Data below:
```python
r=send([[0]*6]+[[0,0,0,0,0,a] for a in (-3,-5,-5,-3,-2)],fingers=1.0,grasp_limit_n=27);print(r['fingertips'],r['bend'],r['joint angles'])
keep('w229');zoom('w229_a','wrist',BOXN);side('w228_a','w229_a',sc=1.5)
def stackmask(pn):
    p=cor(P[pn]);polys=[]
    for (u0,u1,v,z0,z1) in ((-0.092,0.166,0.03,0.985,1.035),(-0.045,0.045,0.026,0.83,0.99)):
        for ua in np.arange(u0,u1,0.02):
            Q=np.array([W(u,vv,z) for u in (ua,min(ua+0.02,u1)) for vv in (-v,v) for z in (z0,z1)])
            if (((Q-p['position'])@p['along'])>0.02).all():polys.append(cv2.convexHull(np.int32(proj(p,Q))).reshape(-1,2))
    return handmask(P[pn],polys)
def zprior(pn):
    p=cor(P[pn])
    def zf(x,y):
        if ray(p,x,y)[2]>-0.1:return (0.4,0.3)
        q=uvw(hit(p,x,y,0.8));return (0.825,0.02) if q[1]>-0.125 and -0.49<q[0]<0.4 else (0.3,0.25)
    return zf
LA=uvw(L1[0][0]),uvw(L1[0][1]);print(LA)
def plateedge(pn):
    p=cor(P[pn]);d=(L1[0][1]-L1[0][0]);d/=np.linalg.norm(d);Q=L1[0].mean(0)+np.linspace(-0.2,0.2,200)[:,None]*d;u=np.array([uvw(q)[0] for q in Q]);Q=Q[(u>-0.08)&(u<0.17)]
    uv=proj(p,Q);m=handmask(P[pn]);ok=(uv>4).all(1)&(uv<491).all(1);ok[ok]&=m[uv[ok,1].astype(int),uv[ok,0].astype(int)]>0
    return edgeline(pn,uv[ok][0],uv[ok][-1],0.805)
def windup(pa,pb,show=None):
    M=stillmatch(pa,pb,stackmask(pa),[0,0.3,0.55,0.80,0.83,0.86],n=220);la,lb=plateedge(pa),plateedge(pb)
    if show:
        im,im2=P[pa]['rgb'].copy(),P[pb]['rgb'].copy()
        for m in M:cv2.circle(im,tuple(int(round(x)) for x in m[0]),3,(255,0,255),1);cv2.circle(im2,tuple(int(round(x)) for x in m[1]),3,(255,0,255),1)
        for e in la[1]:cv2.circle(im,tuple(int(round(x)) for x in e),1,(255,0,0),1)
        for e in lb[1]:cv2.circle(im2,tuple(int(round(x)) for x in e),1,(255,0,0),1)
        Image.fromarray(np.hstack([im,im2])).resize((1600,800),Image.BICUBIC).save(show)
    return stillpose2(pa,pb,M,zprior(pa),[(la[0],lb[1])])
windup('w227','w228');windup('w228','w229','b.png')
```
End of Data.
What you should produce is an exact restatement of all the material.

```python
r=send([[0]*6]+[[0,0,0,0,0,a] for a in (-3,-5,-5,-3,-2)],fingers=1.0,grasp_limit_n=27);print(r['fingertips'],r['bend'],r['joint angles'])
keep('w229');zoom('w229_a','wrist',BOXN);side('w228_a','w229_a',sc=1.5)
def stackmask(pn):
    p=cor(P[pn]);polys=[]
    for (u0,u1,v,z0,z1) in ((-0.092,0.166,0.03,0.985,1.035),(-0.045,0.045,0.026,0.83,0.99)):
        for ua in np.arange(u0,u1,0.02):
            Q=np.array([W(u,vv,z) for u in (ua,min(ua+0.02,u1)) for vv in (-v,v) for z in (z0,z1)])
            if (((Q-p['position'])@p['along'])>0.02).all():polys.append(cv2.convexHull(np.int32(proj(p,Q))).reshape(-1,2))
    return handmask(P[pn],polys)
def zprior(pn):
    p=cor(P[pn])
    def zf(x,y):
        if ray(p,x,y)[2]>-0.1:return (0.4,0.3)
        q=uvw(hit(p,x,y,0.8));return (0.825,0.02) if q[1]>-0.125 and -0.49<q[0]<0.4 else (0.3,0.25)
    return zf
LA=uvw(L1[0][0]),uvw(L1[0][1]);print(LA)
def plateedge(pn):
    p=cor(P[pn]);d=(L1[0][1]-L1[0][0]);d/=np.linalg.norm(d);Q=L1[0].mean(0)+np.linspace(-0.2,0.2,200)[:,None]*d;u=np.array([uvw(q)[0] for q in Q]);Q=Q[(u>-0.08)&(u<0.17)]
    uv=proj(p,Q);m=handmask(P[pn]);ok=(uv>4).all(1)&(uv<491).all(1);ok[ok]&=m[uv[ok,1].astype(int),uv[ok,0].astype(int)]>0
    return edgeline(pn,uv[ok][0],uv[ok][-1],0.805)
def windup(pa,pb,show=None):
    M=stillmatch(pa,pb,stackmask(pa),[0,0.3,0.55,0.80,0.83,0.86],n=220);la,lb=plateedge(pa),plateedge(pb)
    if show:
        im,im2=P[pa]['rgb'].copy(),P[pb]['rgb'].copy()
        for m in M:cv2.circle(im,tuple(int(round(x)) for x in m[0]),3,(255,0,255),1);cv2.circle(im2,tuple(int(round(x)) for x in m[1]),3,(255,0,255),1)
        for e in la[1]:cv2.circle(im,tuple(int(round(x)) for x in e),1,(255,0,0),1)
        for e in lb[1]:cv2.circle(im2,tuple(int(round(x)) for x in e),1,(255,0,0),1)
        Image.fromarray(np.hstack([im,im2])).resize((1600,800),Image.BICUBIC).save(show)
    return stillpose2(pa,pb,M,zprior(pa),[(la[0],lb[1])])
windup('w227','w228');windup('w228','w229','b.png')
```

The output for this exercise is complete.